Witnesses in the final weeks brought nothing in the way of useful evidence. There was Mrs. Nagora, the woman responsible for correct protocol in the Doping Control of Dynamo athletes. She insisted she merely delivered materials, including bottles for urine collection, and never ever looked inside any of the unmarked packages she was entrusted with. "I was responsible for Doping Control, not doping," she told the judge. A former Dynamo pharmacist, obviously terrified and overwhelmed by the courtroom, broke down in tears at the simplest of questions.

Then there were those who simply "couldn't remember" anything. Heike Shiemann, former track athlete herself and Olympic gold medallist in the 4x100 relay in 1972, was later a medical technical assistant for Dynamo.

She denied the truth of her statement made to police in 1996 in which she claimed to have received testosterone injections from Pansold. In court she insisted that police investigators had falsely embellished her statement. The matter was promptly investigated and Shiemann has been charged with lying under oath, an offence carrying a maximum penalty of five years in prison-ironically more than any of the accused have ever had to imagine.

Although he spoke out repeatedly between 1991 and 1997 about the drug use in the GDR, former Dynamo swimmer Raik Hanneman also had a hard time jogging his memory in court. Now a journalist for a popular Berlin newspaper, he clearly wished to avoid playing a key role in a story he would now rather avoid.

The most dramatic moment in the trial occurred when Volker Frischke, the coach who weeks before had walked out of court with a penalty of 5,000 marks, was called as a witness. According to German law, Frischke had no recourse to the right to silence because his own trial was over, and was therefore required to testify. To the question about the little blue pills however, he initially refused to answer, thereby arousing the fury of the already harried judge, who threatened him with two months "thinking time" in prison and slapped him with a disciplinary fine of 1,000 marks in the hopes of stimulationg his memory. Frischke's defiant yet unsuccessful strategy had a reason: after losing his job with the German Swimming Federation he hoped to win his job back in a labour court. Any open admission of having handled the blue pills, which he had avoided in his own proceedings, jeopardized his already slim chances. Needless to say, the scare tactics worked, although Frischke's testimony shed no further light on Pansold.
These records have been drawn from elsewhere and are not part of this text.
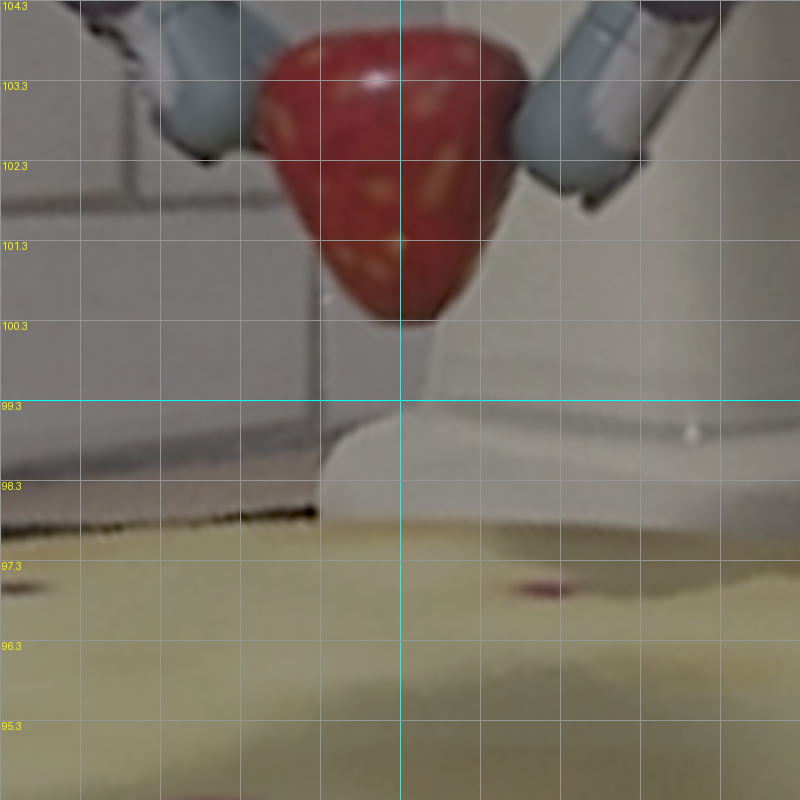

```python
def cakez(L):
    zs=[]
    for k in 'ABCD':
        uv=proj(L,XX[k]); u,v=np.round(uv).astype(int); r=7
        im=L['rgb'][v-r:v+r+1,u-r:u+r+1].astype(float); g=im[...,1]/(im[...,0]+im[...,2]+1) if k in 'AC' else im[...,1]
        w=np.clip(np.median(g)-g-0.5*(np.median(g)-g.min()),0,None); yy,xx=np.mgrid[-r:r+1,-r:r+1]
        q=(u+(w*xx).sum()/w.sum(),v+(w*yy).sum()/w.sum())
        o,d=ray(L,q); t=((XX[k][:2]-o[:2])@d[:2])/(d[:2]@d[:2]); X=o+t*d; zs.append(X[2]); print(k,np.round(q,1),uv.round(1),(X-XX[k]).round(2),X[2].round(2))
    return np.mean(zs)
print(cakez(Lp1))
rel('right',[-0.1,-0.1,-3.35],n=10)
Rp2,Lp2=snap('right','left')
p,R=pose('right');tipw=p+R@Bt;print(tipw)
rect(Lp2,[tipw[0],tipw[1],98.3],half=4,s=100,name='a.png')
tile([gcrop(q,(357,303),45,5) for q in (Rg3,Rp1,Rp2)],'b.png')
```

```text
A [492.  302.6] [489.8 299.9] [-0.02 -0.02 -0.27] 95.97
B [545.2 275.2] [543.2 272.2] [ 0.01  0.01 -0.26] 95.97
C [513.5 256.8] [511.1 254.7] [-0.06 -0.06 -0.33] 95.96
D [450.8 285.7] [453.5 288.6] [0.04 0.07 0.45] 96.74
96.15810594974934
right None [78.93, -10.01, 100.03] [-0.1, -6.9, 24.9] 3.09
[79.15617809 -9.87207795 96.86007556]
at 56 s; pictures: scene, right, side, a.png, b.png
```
Two days after the final verdict, Pansold's lawyer announced that he would appeal the decision in Germany's highest court of appeal. The 56-year-old Pansold has been employed at the Austrian Olympic Training centre in Obertauern, where he looks after, among others, Olympic ski champion Hermann Maier.
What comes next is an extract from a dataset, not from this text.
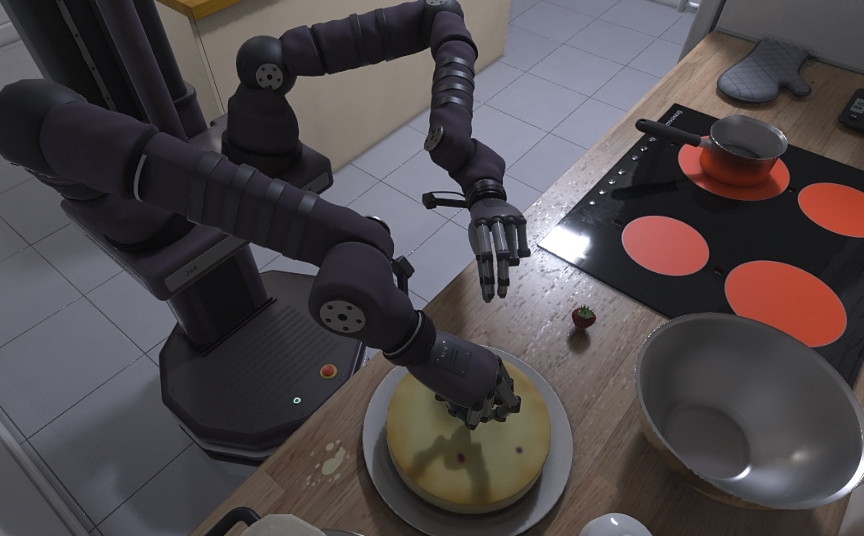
Of primary significance in the two doping trials to date is that there were no acquittals; altogether four doctors and seven coaches have had to account for their role in damaging the health of young swimmers. That the guilty verdicts have implications for future trials of those higher up the chain of responsibility-namely the medical and political masterminds behind the doping system-is clear. But the question remains as to whether the several hundred cases still under investigation will ever come to fruition. A statute of limitations on the offences of October 2, 2000, makes assembling the evidence for further prosecutions look like a tall order. Nevertheless, Prosecutor Hillebrand predicted the first functionaries would be charged in the spring of 1999.